From the Western Inscription by Neo-Confucian sage Zhang Zai (1020 -1077)

Opening the front door and stepping into the street, I’m at home, though I had also felt at home in our flat too. I taste the air, not the purest in my urban London locale, though now smelling fresh and moist after a cleansing drench of rain, and the chill air tingles my cheeks. I listen, look, sense and feel, which has over time become a habit of mine, reinvigorating my slumbering animal senses. I hear the plaintive cry of herring gulls above, the dull noise of construction in the background, and I feel the breath of the wind, exploring my exposed skin and swirling gently around my trousers. The sky is moody, clouded with many shades of grey, fast shifting; the breeze is alive and wild, stirring the fallen plane tree leaves on the pavement with a slithering rustle. I am with all the life around without any motive on my part except being fully here, a part of it all. I’m not an observer, I’m a participant. My feet sense the ground and its changing nuances of texture.

 By paying attention to the sensual nature of my actual bodily experience, conceptual consciousness tends to be more in the background, rather than in its usual position of domination. Space is created for our more fundamental animate consciousness which we share with all other non human animals. You could say that it’s a kind of taoist immanence: meaning remaining in, rather than abstracting from or transcending our shared living world.

Millwall Inner Dock

Through the days and  seasons I know and love all the changes in weather, flowers, buds, leaves, creaturely migrations, and so I am naturally grounded in earth time, rather than clock time. I walk along the side of the old London docks, now all repurposed yet with many remains of their history: old unloading cranes and iron mooring bollards. Towering glass and steel office blocks form a surreal backdrop, the mirror-like surfaces in the shifting light expressing the capricious moods of the weather. Shafts of sunlight pierce the grey shroud and the water surface sparkles in response, as if glad to be recognised. To the gulls who bob on the water or wheel on curved wings in the wind above, this is their brackish winter home. To the people who pass by the water’s edge, engrossed in their phone screens and ensconced in headphones, I’m not sure what it is. They seem to me to be only marginally outdoors, and sadly appear to notice almost nothing.
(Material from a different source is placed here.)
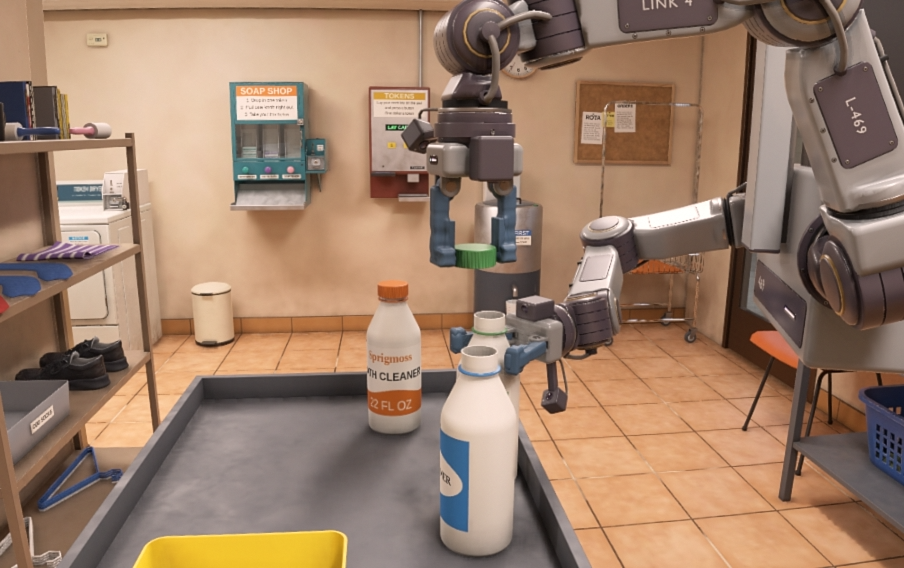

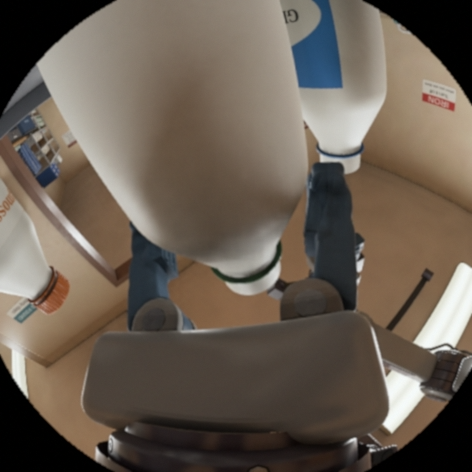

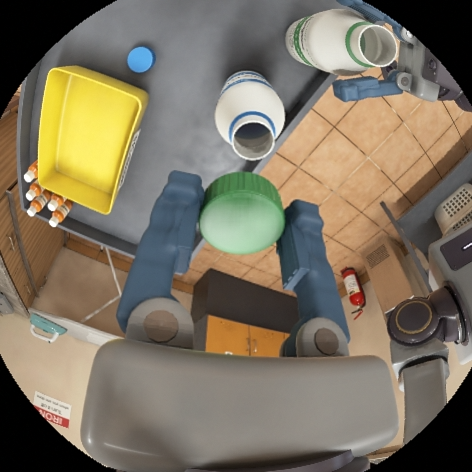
 My partner and I like to do what we can to care for the area where we live and its inhabitants. After all, it’s home. We’ve cleared local scraps of land and planted trees and wildflowers. I regularly remove trash thrown into the patches where I’ve sown wildflowers. It’s right next to the corner where the local drug dealers operate, and they look on bemused, probably thinking I’m crazy; but as I’m clearly not a customer and pose no threat, all is cool. 

I realise I’m what could be called an urban animist: someone who has the simple ancient intuition that everything in the world is in some sense alive, even in the city, submerged in so much concrete. From the point of view of my sensuous body, every creature, plant, body of water and sky has a degree of agency and affects all around it, including us. We are in a reciprocal relationship with everything in our immediate locality. I touch the smooth paper white bark of a birch tree, and the tree touches me; as I feel, so am I felt. The moist granite slabs of rock lining the dock, glisten and sparkle from their crystalline nature, and though seemingly immovable, have their own rhythm in an altogether different timescale.  

To borrow a popular political phrase in the UK, to me it’s obvious that we have far more in common than that which divides us, though I’m of course expanding the meaning to include all beings. There are those in the rewilding movement who feel that nature should be left alone with no human beings intervening, yet I feel that this inadvertently falls into the deeply ingrained Western philosophical position which sees human beings as separate from nature. In contrast, indigenous peoples have always tended and cared for their locale, which is often also what is needed in urban areas, to help regenerate small areas which have become isolated islands amid the concretisation. 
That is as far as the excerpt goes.